Message #2175

From: Roice Nelson <roice3@gmail.com>
Subject: Re: [MC4D] Re: Making a puzzle based on 11-cell
Date: Wed, 23 May 2012 15:29:29 -0500

This is fantastic Nan!

I really like your design choice for displaying the core colors. It is
especially lovely how clean the pristine state looks.

It looks fair to say this is a "cell turning" 11-Cell. For twisting a
cell, would it be difficult to also include twisting the cell around an
edge? In addition to giving full cell-turning functionality, this would be
helpful to see how the 3C edges connect up.

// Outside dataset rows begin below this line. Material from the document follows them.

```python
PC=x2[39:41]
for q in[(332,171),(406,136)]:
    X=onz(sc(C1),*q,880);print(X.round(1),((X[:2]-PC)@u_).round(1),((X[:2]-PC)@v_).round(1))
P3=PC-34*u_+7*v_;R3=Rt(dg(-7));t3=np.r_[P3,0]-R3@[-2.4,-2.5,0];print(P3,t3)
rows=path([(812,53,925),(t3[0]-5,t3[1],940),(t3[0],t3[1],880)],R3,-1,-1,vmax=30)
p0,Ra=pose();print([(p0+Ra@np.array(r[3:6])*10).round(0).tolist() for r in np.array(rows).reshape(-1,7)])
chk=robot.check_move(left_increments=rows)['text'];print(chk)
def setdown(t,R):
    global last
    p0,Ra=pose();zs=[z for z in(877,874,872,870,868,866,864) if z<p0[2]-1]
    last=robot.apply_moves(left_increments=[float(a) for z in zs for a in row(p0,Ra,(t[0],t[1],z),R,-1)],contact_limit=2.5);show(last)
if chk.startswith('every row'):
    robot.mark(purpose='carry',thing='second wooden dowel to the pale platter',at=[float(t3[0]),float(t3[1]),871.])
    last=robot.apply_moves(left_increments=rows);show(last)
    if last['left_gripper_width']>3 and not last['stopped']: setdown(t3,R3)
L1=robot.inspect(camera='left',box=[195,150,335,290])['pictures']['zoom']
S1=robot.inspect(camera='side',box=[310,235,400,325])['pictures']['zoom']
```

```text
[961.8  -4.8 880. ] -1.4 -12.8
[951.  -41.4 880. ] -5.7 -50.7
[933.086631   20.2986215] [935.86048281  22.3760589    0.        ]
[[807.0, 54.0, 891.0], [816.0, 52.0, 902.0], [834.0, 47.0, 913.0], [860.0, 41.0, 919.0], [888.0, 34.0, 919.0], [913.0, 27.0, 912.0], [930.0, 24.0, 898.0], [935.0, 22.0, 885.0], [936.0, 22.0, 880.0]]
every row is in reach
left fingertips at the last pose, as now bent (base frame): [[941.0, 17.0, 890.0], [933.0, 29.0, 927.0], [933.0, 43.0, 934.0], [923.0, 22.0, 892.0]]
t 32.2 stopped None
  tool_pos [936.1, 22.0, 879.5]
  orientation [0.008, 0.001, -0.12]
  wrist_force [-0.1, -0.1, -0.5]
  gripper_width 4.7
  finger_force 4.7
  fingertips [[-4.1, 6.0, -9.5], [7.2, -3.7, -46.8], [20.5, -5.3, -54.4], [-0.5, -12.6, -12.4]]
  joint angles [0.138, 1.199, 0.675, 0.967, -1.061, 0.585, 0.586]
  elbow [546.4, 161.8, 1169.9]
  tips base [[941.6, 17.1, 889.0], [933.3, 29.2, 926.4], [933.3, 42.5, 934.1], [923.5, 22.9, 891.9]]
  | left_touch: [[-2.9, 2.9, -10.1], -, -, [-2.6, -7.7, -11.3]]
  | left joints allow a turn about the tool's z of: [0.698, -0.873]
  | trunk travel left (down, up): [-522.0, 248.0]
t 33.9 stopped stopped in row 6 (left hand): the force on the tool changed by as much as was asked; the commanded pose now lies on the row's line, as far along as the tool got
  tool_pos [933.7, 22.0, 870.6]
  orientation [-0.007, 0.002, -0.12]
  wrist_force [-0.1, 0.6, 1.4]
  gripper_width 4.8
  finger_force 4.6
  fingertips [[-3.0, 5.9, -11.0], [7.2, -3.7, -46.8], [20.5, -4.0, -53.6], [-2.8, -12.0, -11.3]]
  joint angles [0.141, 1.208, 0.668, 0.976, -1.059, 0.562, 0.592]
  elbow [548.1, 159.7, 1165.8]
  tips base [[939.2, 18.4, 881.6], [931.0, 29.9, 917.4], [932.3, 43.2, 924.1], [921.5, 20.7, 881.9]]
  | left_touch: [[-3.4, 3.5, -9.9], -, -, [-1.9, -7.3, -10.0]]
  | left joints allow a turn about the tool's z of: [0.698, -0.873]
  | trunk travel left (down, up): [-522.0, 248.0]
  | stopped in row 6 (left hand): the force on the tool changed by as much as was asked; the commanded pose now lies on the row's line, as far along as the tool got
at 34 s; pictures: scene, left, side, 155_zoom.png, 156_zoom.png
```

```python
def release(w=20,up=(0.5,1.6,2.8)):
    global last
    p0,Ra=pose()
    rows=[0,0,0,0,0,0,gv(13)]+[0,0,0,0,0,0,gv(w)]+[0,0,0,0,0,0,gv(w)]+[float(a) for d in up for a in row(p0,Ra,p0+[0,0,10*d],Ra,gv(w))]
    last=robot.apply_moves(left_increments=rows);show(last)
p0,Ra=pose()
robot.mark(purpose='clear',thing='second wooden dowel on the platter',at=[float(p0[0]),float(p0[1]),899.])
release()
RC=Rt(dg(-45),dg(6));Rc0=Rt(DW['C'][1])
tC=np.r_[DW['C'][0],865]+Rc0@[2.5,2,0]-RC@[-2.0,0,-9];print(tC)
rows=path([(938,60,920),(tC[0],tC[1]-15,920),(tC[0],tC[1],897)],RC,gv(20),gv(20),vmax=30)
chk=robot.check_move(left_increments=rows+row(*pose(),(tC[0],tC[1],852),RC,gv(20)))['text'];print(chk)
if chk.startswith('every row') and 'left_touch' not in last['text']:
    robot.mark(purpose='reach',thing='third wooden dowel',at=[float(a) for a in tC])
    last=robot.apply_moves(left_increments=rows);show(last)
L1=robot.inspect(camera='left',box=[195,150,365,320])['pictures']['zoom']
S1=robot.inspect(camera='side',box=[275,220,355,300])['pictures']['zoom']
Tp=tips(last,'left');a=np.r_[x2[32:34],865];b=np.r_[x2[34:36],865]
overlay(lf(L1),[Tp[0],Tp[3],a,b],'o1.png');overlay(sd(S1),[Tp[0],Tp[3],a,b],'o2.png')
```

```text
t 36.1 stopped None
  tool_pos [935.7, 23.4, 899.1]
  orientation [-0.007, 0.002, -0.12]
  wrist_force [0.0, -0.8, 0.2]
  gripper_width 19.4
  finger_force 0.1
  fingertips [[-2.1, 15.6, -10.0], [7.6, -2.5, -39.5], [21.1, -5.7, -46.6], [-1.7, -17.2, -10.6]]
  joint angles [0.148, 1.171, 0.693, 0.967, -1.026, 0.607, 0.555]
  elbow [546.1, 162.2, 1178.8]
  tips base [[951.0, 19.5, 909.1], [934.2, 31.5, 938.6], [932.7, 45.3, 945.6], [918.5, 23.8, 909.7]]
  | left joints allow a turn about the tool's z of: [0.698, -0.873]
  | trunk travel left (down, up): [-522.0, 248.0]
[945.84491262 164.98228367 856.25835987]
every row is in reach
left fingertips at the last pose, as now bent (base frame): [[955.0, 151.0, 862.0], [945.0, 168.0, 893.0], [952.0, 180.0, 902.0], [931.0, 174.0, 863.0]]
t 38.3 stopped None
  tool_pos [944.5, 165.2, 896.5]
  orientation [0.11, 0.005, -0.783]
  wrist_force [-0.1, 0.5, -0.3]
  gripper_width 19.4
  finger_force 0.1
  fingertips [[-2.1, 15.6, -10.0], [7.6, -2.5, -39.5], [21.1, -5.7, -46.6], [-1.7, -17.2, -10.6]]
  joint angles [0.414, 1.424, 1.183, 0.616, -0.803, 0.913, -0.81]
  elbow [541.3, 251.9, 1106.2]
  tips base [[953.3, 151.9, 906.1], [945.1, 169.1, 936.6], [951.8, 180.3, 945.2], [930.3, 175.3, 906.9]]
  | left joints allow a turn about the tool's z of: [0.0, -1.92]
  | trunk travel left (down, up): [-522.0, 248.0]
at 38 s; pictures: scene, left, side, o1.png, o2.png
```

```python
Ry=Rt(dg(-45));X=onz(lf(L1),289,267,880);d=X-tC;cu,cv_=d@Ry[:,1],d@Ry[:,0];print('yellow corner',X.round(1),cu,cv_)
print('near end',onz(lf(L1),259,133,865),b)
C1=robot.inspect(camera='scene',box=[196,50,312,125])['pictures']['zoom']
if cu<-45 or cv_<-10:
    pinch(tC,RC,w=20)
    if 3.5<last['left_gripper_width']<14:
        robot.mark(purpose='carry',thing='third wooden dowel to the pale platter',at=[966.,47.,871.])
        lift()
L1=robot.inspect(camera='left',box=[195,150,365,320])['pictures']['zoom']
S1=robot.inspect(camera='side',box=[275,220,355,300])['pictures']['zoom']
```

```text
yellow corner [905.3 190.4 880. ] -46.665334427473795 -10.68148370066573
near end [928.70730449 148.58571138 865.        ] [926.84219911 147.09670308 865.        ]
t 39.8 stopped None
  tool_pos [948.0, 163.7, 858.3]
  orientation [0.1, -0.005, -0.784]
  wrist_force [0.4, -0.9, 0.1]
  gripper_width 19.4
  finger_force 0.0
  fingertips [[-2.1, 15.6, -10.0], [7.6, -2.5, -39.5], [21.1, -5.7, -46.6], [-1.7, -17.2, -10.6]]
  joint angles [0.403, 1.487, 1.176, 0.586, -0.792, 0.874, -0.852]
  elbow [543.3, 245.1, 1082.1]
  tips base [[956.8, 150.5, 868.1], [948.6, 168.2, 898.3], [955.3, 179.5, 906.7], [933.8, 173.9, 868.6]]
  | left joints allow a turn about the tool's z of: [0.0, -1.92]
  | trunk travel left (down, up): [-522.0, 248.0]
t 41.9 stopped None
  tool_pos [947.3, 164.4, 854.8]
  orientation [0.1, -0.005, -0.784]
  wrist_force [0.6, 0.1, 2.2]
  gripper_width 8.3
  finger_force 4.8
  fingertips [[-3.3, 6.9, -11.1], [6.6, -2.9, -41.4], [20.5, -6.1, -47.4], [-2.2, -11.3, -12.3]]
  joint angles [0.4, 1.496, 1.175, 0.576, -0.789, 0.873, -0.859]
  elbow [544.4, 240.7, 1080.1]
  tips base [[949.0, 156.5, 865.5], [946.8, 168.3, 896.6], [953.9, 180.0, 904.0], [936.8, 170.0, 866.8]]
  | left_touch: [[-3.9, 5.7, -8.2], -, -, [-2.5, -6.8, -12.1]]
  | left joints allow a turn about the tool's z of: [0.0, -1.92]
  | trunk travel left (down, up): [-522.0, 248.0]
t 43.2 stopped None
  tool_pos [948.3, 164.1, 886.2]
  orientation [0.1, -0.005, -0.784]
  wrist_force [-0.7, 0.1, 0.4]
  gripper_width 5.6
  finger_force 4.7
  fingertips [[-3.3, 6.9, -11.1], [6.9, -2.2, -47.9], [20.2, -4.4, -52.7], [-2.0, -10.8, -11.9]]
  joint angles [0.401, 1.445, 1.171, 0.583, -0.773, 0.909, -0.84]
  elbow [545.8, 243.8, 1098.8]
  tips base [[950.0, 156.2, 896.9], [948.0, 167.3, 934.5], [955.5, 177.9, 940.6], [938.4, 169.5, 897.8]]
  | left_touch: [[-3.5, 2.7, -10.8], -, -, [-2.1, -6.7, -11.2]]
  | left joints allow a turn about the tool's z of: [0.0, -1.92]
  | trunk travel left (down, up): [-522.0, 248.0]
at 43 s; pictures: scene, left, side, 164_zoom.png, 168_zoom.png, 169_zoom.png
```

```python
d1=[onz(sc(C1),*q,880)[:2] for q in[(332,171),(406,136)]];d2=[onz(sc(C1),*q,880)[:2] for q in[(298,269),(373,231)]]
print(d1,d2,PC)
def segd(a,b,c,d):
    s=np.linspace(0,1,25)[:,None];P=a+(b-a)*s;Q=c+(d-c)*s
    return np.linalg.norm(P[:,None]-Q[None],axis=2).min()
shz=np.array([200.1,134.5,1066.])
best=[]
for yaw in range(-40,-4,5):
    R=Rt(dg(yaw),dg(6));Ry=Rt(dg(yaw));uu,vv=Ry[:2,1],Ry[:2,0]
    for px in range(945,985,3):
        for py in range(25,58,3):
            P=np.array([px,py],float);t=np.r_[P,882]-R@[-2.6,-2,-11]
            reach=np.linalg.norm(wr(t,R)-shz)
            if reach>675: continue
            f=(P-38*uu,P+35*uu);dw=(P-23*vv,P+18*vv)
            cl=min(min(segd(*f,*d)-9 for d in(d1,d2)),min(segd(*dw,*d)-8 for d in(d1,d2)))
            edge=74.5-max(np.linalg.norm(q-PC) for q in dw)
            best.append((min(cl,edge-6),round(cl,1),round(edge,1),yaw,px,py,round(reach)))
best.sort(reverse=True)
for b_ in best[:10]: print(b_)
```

On the 3^4, you can do 3C/4C twists, then solve them with 2C twists. The
situation here is analogous. You can do a single 6C twist, then solve it
with three 2C twists. It’s a good bite-sized challenge to try! I don’t
know yet if you can do a single 2C, then solve with 6C twists. That will
be a fun question to reason through.

I realize the slicing is abstract (topological vs. geometric). I think
it’d be nice to make the size of the 3C/6C pieces bigger, maybe even
controllable with a slider or something. This would make the puzzle feel a
little more like a classic Rubik’s Cube.

Not a big deal, but I think it’d be better if puzzle reorientations did
not increment the move count.

My brief experience with this makes me wonder about a "vertex turning"
11-cell as well. Overcoming the hurdle of how to make twists on a VT
puzzle seems especially difficult (even more so than it was for the
polychora puzzles).

Great work! It’s awesome to see permutation puzzles enter the domain of
abstract polytopes, and I look forward to studying this more :D

Cheers,
Roice


On Tue, May 22, 2012 at 9:50 PM, schuma <mananself@gmail.com> wrote:

> Hi guys,
>
> In the last week I’ve been working on the 11-cell. Although not completed,
> it’s a playable puzzle now. I’ll keep refining it. But I want to let you
> guys see the current version of the applet:
>
> http://people.bu.edu/nanma/ElevenCell/ElevenCell.html
>
> When you open it, you can see eleven hemi-icosahedral cells. The color
> scheme is exactly identical to the one here: [
> http://en.wikipedia.org/wiki/File:Hemi-icosahedron_coloured.svg]. But in
> that figure, the faces are colored to be identical to the opposite cell,
> whereas in my illustration, the faces are colored to be identical to the
> cell it belongs to. I also changed the layout of the cells to make it more
> intuitive.
>
> There are 11 cells. I consider each cell has a core that never moves. The
> core is represented by a colored disk as the background of a cell. Just
> like the centers of the Rubik’s cube, the cores should be used as
> references during a solve. There are 2-color face pieces, 3-color edge
> pieces, and 6-color vertex pieces. When you move the cursor on a cell, the
> turning region will be highlighted. The region includes all the pieces that
> have stickers on the hemi-icosahedron.
>
> Left or right clicking the mouse will twist the puzzle. I’m allowing
> twists around vertices and face centers. When the cursor is on top of a
> vertex, all the stickers on the vertex piece will be circled. When the
> cursor is on top of a triangular face, the two stickers on the face piece
> will be circled. These features can help you see the connectivity of
> 11-cell, to some extend. Please try click on the red cell, which is
> considered by myself as the "central cell". Twists around that cell are
> more symmetrical and thus understandable.
>
> Holding shift and clicking mouse will re-orient the whole puzzle.
> Currently this is the only way to re-orient.
>
> The checkboxes "F", "E", and "V" controls the visibility of the faces,
> edges and vertices. The percentages of stickers in the correct position are
> also shown. When all are solved, the background turns light blue.
>
> The meaning of the buttons "reset" "scramble" and "undo" are
> self-explaining. I put a "1-move scramble" button for testing purpose. But
> I found it was already a nontrivial challenge. Let me know if you can solve
> it!
>
> In the future I will fix bugs, and add macros. I haven’t seriously thought
> about how to solve it. But it looks like a pretty deep cut puzzle: each
> turn affects six out of eleven vertices, and it should be hard to solve. So
> I think macros should be necessary.